We will first focus the presentation on approaches based on global sensitivity analysis. The main drawback of global sensitivity analysis is the cost required to estimate sensitivity indices such as Sobol’ indices. It is the main reason why we turn to the notion of active subspaces defined as eigenspaces of the average outer product of the function’s gradient with itself. They capture the directions along which the function varies the most, in the sense of its output responding most strongly to input perturbations, in expectation over the input measure. In particular, we will present recent results  dealing with the framework of multivariate vector-valued functions.

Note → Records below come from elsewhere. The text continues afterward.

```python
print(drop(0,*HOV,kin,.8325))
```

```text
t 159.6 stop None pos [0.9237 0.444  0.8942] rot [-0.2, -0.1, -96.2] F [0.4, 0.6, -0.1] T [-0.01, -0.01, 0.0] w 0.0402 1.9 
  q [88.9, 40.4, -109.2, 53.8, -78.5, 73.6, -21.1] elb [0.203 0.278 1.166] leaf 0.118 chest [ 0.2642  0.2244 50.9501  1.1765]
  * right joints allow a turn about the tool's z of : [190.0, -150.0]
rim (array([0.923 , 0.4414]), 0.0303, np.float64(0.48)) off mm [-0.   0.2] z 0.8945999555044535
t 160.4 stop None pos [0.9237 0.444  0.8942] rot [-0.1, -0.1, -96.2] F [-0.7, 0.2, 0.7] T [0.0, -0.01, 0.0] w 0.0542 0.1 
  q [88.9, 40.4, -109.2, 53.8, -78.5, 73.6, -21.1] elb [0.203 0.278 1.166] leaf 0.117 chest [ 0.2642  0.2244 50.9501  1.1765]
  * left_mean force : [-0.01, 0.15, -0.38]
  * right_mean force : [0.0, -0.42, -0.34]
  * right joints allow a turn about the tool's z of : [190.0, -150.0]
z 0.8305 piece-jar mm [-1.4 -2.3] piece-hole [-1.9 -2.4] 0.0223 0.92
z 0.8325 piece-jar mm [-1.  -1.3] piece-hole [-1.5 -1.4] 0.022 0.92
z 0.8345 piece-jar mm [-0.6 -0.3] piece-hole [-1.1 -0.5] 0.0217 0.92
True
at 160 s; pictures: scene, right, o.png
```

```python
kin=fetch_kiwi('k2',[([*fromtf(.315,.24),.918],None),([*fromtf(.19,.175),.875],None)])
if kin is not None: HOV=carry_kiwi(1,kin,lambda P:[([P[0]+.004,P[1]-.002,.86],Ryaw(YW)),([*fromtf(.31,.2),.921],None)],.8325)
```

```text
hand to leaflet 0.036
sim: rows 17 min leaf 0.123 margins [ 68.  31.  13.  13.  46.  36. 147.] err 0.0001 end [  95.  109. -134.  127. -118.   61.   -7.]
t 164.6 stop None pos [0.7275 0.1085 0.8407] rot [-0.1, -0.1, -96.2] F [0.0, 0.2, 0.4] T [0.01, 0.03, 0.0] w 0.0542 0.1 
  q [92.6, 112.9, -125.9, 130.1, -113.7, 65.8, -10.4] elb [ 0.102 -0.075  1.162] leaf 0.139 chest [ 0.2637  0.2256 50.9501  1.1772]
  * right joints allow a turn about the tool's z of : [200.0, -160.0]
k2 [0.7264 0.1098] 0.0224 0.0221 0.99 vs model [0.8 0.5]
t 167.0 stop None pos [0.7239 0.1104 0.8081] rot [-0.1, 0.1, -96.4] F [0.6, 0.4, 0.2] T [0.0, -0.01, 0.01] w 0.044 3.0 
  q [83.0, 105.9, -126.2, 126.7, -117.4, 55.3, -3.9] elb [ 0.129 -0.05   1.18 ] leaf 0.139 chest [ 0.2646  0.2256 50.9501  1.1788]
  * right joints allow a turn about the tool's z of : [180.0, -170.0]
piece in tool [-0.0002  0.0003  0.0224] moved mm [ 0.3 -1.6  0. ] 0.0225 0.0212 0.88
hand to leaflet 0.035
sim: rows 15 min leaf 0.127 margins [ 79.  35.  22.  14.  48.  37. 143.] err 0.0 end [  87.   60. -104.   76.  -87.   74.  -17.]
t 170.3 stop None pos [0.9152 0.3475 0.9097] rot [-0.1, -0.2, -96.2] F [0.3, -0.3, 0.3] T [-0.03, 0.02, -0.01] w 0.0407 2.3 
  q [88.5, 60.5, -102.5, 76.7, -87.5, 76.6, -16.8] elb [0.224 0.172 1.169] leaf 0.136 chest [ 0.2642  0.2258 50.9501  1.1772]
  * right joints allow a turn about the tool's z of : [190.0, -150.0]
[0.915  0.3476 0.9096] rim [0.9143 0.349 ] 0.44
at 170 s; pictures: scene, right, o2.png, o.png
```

Christoph Schwab: Highdimensional Quadrature in UQ for PDEs

We review recent results on high-dimensional numerical integration by QMC methods applied to direct and inverse uncertainty quantification for PDEs.  Particular attention will be paid to the interplay between sparsity of  (generalized) polynomial chaos expansions of integrand functions and dimension-independent convergence rates afforded by higher-order  QMC integration. Furthermore, we carefully expound the impact of  local support structure of representation systems upon the algorithmic complexity of QMC rule construction. A number of techniques such as  polynomial lattice rules and their scrambled versions,  and extrapolated lattice rules affording  fast matrix-vector multiplication, will be considered. We compare (heretically, perhaps, at MCQMC…)  dimension-independent QMC convergence rates
with rates afforded by integrand-adapted Smolyak type constructions. Applications to direct and Bayesian inverse UQ for PDEs  will be considered.
Numerical examples will comprise PDEs with log-gaussian inputs, and Bayesian shape identification problems in nondestructive
testing.

Christoph’s slides are here.

Tutorials:

Alexander Keller: Monte Carlo and Quasi-Monte Carlo Methods in Machine Learning

The recent progress in computer architecture enabled disruptive advances in artificial intelligence, which in turn created an overwhelming industrial and academic interest, especially in deep learning.
The tutorial will survey some principles of machine learning with a focus on deep neural networks and reinforcement learning. The relations between the field and high dimensional function approximation, information based complexity theory, and Monte Carlo and quasi-Monte Carlo methods offer important research opportunities for the Monte Carlo and quasi-Monte Carlo community.

Alex Keller’s slides

Gerardo Rubino: Introduction to rare event analysis using Monte Carlo

The analysis of rare events is one of the main difficulties that we encounter with Monte Carlo techniques: the standard (or crude, or naive) approach, while general, fails when addressing this task. More powerful methods (but less general ones) must then be employed. In this tutorial, we will introduce some fundamental families of techniques specialized in dealing with rare events. Since this is a broad field, we will use dependability evaluation as the main application area, but we will at least mention other important types of problems where rareness appear, and the associated available approaches to attack them. Dependability evaluation is itself a large domain, and several important classes of Monte Carlo techniques have proven successful with problems involving rare events, some of them very useful in other areas as well. In the presentation, we will illustrate the kind of efficiency that can be achieved using numerical examples coming from realistic models.